When Flores took over in May, 1984, he replaced Thomas Dolan, who had been named interim director after Norine W. Miover left the agency amid allegations of mismanagement and improperly receiving $1,500 in agency funds for personal use.

Established in 1964 as part of President Lyndon Johnson’s War on Poverty, the CDC has existed in relative anonymity since its beginning.

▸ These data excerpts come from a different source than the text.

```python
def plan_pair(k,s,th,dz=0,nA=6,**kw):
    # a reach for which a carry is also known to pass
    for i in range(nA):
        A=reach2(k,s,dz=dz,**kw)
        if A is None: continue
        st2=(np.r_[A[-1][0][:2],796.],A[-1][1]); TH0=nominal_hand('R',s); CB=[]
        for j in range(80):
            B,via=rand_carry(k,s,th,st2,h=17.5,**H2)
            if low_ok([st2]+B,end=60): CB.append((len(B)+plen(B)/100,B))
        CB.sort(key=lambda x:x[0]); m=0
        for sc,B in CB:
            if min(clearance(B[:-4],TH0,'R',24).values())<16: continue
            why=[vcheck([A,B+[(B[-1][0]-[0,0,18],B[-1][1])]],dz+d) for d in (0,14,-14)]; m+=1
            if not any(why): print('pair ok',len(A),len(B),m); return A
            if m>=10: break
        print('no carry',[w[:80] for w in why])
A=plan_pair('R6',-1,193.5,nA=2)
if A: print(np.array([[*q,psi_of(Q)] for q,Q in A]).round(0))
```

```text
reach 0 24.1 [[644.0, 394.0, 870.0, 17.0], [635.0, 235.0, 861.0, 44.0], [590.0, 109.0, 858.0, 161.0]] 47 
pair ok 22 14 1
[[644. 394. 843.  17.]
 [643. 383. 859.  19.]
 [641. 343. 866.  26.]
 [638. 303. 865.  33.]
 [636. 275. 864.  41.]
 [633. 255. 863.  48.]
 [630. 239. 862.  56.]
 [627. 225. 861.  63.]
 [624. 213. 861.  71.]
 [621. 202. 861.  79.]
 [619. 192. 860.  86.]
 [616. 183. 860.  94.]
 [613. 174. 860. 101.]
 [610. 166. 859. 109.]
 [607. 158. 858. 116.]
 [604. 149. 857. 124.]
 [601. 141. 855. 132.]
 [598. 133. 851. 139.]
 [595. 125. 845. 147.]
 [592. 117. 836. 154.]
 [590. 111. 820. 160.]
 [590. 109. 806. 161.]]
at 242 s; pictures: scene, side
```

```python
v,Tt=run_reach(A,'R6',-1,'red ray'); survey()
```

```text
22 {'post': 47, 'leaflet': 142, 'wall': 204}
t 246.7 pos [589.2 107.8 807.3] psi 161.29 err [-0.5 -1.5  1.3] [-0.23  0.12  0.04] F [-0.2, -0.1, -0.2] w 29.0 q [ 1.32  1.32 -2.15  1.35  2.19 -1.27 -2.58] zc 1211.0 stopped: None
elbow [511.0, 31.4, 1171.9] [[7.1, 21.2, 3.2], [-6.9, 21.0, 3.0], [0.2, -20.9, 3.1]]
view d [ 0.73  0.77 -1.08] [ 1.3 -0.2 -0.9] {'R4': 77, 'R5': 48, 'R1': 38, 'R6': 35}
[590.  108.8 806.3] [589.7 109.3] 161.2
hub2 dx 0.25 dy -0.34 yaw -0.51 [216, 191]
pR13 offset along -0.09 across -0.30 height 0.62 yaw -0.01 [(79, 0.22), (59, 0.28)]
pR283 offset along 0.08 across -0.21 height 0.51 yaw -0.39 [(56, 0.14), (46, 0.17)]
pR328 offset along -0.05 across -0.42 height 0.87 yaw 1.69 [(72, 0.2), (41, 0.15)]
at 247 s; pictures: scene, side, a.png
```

At the time of the CDC’s inception, Ray Villa, a founder and one of the first board members of the agency, said Orange County supervisors philosophically opposed federal aid and refused to believe poverty was an Orange County problem. Supervisors had to be persuaded, Villa said, that a vehicle to receive and spend federal anti-poverty funds was needed.

The numbers illustrate, however, that the need for financial assistance for Orange County’s poor has continued to grow. In 1980, according to census estimates, Orange County’s number of poor--those below the federal government’s poverty guideline of $7,412 for a family of four--was about 320,000, or 7.3% of the population. The state is expected to release new poverty figures for Orange County soon showing that figure has increased to 11% this year, according to a Community Development Council spokesman. The new poverty guideline for a family of four is expected to be about $12,000.

In retrospect, there are a variety of opinions about why Flores’ proposal for distribution of the $150,000 was rejected.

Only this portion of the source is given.